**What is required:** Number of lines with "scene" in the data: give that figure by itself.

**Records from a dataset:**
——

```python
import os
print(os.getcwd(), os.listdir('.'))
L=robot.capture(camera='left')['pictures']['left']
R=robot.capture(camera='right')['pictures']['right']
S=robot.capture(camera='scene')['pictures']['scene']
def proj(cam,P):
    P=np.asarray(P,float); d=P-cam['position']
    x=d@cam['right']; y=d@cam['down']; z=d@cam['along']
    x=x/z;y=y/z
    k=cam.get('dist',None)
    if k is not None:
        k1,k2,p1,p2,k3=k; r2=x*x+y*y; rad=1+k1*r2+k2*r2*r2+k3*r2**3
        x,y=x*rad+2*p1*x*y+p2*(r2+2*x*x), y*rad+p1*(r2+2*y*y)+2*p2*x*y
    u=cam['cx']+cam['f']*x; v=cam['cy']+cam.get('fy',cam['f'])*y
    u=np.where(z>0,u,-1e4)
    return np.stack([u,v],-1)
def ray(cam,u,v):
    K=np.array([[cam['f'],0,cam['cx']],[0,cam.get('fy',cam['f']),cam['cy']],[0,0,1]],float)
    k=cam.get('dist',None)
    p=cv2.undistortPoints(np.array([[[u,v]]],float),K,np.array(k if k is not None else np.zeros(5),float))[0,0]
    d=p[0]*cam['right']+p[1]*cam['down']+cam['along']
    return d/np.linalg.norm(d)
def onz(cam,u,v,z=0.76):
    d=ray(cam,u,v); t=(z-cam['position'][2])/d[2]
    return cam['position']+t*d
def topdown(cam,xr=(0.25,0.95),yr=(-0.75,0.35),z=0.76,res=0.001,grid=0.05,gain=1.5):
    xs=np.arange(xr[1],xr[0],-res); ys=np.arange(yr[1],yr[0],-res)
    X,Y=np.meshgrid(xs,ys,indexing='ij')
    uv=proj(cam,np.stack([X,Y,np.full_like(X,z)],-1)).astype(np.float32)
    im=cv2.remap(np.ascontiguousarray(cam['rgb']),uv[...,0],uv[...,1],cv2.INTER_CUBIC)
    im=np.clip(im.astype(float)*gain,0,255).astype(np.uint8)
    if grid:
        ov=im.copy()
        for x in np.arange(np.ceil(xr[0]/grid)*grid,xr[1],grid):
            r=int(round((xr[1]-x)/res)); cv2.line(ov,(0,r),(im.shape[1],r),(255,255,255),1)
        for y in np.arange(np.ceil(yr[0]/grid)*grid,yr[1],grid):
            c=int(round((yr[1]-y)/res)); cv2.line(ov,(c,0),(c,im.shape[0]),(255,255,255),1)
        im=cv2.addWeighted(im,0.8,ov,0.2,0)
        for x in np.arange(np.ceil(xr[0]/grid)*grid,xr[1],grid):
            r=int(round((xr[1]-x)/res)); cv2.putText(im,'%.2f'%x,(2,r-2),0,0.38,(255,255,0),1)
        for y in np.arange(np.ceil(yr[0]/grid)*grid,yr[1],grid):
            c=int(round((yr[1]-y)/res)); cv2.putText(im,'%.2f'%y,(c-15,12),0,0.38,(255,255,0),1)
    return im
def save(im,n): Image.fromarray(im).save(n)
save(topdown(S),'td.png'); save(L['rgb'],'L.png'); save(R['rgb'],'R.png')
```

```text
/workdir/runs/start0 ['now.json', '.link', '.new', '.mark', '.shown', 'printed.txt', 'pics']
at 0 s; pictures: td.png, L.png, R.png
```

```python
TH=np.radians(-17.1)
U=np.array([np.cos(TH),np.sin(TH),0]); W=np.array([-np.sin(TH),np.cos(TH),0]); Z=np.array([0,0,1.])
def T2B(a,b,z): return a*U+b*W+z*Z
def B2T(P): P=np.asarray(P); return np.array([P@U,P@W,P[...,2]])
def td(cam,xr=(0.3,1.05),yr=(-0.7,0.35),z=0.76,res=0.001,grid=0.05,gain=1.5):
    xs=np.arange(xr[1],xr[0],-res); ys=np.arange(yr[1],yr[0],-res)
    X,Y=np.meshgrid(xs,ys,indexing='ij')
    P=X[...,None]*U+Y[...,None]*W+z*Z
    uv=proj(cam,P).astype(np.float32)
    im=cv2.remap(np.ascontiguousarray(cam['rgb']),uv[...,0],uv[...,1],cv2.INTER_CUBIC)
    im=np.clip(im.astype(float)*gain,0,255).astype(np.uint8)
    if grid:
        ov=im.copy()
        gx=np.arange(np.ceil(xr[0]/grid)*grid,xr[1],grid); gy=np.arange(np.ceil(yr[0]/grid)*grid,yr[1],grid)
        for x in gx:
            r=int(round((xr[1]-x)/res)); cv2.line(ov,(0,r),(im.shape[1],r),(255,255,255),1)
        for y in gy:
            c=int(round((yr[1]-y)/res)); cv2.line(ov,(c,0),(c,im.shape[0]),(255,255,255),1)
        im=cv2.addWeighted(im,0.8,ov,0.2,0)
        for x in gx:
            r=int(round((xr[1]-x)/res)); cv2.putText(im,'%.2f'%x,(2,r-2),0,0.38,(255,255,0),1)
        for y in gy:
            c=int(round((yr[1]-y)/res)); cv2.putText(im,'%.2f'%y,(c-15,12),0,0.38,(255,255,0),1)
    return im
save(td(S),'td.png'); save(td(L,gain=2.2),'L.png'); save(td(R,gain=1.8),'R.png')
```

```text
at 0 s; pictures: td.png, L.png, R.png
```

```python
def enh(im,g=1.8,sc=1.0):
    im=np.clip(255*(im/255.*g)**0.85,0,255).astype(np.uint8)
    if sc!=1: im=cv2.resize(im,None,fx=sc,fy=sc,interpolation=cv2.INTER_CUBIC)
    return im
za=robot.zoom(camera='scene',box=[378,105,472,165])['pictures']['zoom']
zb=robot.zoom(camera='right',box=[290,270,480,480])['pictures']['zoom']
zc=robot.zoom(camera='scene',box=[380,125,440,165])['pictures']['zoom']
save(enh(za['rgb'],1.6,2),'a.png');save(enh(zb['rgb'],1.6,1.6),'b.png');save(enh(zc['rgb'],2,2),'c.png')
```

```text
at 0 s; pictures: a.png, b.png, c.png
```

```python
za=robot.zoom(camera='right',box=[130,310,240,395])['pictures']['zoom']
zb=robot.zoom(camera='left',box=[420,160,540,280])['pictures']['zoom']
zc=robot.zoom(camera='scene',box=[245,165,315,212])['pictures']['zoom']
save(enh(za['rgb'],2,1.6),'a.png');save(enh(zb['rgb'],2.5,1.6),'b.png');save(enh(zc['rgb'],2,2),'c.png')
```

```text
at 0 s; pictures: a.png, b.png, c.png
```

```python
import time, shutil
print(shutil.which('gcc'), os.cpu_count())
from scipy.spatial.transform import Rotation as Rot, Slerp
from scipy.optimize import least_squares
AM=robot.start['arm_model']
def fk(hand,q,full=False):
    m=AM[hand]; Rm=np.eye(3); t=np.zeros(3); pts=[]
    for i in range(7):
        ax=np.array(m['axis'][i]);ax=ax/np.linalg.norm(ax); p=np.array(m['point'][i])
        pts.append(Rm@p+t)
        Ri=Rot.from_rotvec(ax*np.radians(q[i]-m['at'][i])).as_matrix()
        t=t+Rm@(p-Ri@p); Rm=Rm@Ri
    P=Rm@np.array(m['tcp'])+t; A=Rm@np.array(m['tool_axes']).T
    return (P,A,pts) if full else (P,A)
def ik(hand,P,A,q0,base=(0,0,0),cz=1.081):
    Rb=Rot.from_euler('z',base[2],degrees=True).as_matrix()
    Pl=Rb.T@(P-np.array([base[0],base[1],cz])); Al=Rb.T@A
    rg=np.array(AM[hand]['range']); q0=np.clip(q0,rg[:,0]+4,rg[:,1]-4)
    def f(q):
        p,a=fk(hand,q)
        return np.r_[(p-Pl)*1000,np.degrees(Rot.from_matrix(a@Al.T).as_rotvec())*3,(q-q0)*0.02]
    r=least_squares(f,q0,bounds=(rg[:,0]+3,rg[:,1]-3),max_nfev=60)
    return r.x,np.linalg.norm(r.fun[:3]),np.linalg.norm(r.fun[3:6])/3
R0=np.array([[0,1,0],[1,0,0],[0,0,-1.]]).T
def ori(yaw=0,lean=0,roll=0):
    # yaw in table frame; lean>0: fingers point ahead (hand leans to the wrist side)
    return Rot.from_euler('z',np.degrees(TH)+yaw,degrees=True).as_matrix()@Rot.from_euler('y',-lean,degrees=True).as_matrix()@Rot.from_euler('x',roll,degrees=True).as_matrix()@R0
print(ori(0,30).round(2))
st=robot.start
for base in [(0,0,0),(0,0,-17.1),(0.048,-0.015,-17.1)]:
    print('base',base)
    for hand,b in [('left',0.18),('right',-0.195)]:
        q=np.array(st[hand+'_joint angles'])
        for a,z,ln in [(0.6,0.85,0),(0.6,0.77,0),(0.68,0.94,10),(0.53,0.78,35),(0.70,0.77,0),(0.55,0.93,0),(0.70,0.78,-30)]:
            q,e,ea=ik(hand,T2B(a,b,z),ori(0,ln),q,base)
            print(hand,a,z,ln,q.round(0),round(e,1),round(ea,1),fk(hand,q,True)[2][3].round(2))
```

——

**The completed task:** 4